A dispute about an allegedly malfunctioning power generator led to an ingenious but flawed attempt to resolve it in Imperial Indus. Supply Co. v.. Thomas, in two steps:

  1. “[Thomas] began by sending Imperial a document titled “ConditionalAcceptance for the Value/For Proof of Claim/Agreement” (“Alleged Agreement”) which purported to be a “binding self-executing irrevocable contractual agreement” evidencing Thomas’s acceptance of Imperial’s offer. , , , The Alleged Agreement further provided that Imperial would need to propound fifteen different “Proofs of Claim” to Thomas in order to avoid (1) breaching the Alleged Agreement; (2) admitting, by “tacit acquiescence,” that the generator caused the fire; and (3) participating in arbitration proceedings.”
  2. “Then, Thomas sent Imperial two notices related to the Alleged Agreement. The first notice purported that Imperial breached the Alleged Agreement by failing to provide the proofs of claim. This notice allowed Imperial to cure the alleged breach by providing the proofs of claim within three days. In addition, the notice stated that Imperial’s refusal to follow the curing mechanism would result in Imperial’s admission and confessed judgment to the alleged breach. The second notice stated that Imperial owed the balance for the “entire contract value”1 because it did not cure the breach.”

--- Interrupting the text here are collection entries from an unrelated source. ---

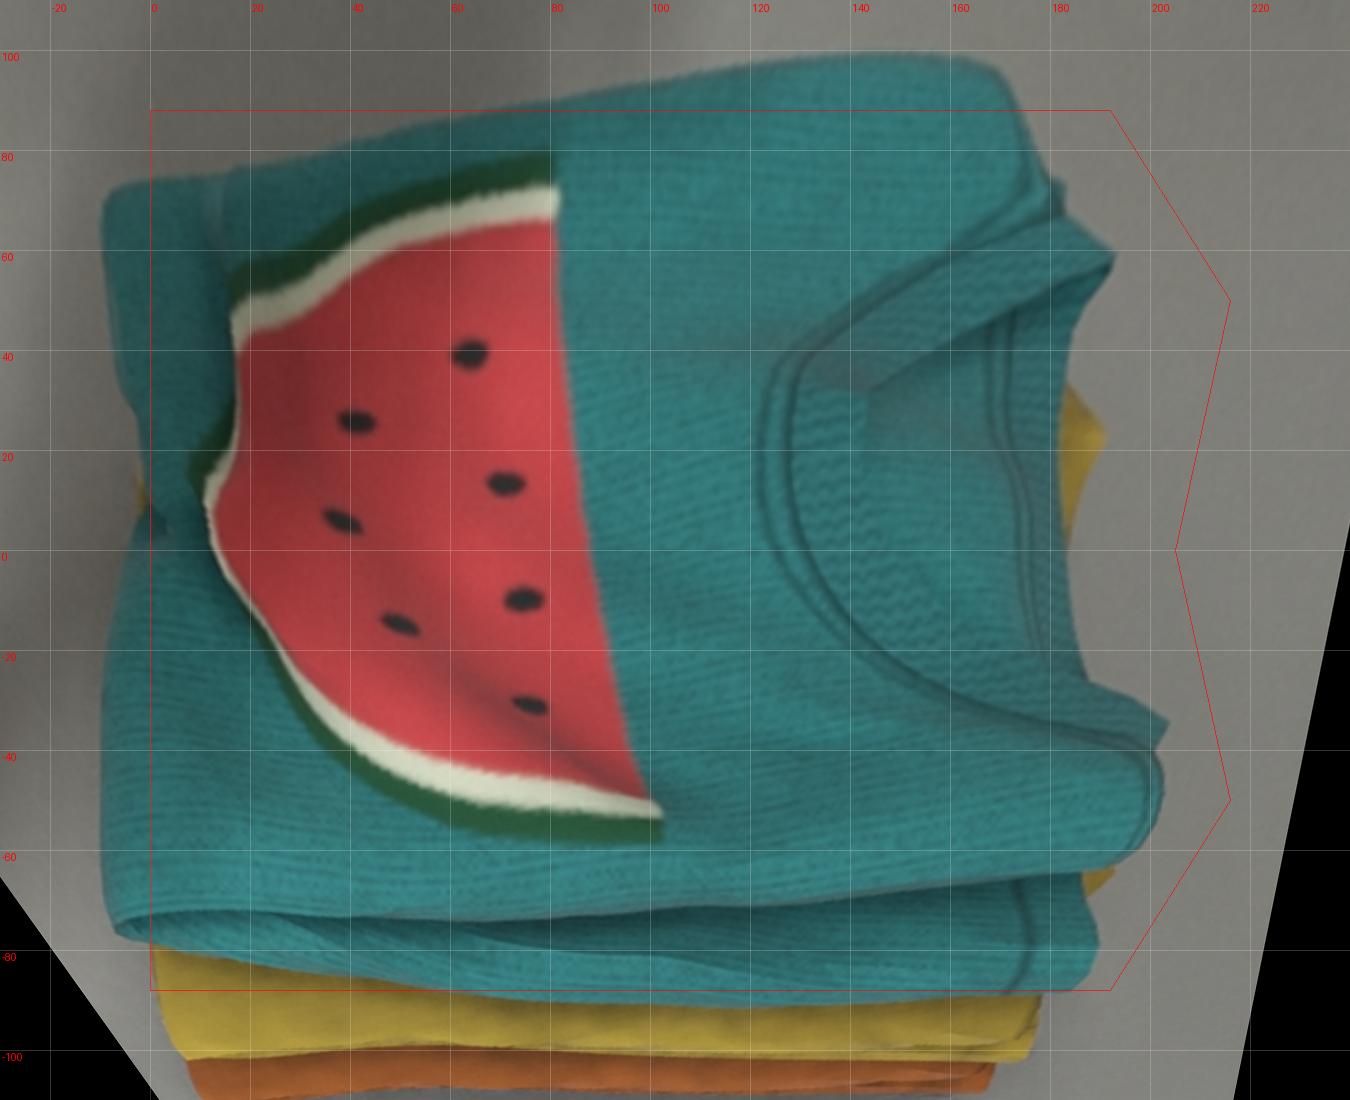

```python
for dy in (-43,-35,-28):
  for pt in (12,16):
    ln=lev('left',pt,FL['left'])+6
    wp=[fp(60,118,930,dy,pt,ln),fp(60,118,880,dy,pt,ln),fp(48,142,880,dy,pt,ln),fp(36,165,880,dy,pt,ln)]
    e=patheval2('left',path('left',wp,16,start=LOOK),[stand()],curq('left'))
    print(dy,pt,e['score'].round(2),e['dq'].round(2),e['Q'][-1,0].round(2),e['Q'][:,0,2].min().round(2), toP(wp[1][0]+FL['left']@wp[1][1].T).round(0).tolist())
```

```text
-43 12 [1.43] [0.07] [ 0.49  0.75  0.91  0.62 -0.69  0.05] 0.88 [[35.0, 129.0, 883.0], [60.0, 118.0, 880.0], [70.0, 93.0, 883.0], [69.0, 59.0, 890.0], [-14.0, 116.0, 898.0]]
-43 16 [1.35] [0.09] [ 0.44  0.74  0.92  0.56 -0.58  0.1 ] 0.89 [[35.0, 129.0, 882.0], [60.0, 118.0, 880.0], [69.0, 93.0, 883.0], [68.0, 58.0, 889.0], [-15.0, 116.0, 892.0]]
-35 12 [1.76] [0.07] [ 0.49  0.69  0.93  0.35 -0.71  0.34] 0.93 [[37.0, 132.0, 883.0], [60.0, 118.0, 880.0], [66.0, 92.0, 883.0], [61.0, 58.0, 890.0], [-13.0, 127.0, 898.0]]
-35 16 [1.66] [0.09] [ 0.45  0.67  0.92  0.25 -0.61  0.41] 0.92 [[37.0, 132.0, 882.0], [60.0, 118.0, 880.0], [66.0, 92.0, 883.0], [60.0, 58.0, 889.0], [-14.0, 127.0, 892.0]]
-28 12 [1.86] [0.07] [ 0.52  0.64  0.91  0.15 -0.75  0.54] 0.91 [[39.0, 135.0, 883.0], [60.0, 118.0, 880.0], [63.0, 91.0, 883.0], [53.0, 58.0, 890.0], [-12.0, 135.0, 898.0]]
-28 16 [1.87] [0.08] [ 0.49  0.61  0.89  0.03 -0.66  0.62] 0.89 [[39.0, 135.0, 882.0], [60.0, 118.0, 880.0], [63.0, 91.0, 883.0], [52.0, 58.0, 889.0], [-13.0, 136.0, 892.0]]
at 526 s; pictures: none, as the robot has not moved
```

Thomas than obtained a favorable arbitration award against Imperial. Unimpressed, the Fifth Circuit affirmed the district court’s order that vacated the award, noting: “If Thomas’s argument was valid, it would turn the notion of mutual assent on its head in ordinary purchase cases like this one: buy an item from a dealer or manufacturer, then mail a letter saying “you agree if you don’t object,” and you can have whatever deal you want if the dealer/manufacturer doesn’t respond. Thomas fails to cite a single case that would support such a ridiculous notion.” No. 20-60121 (Sept. 2, 2020).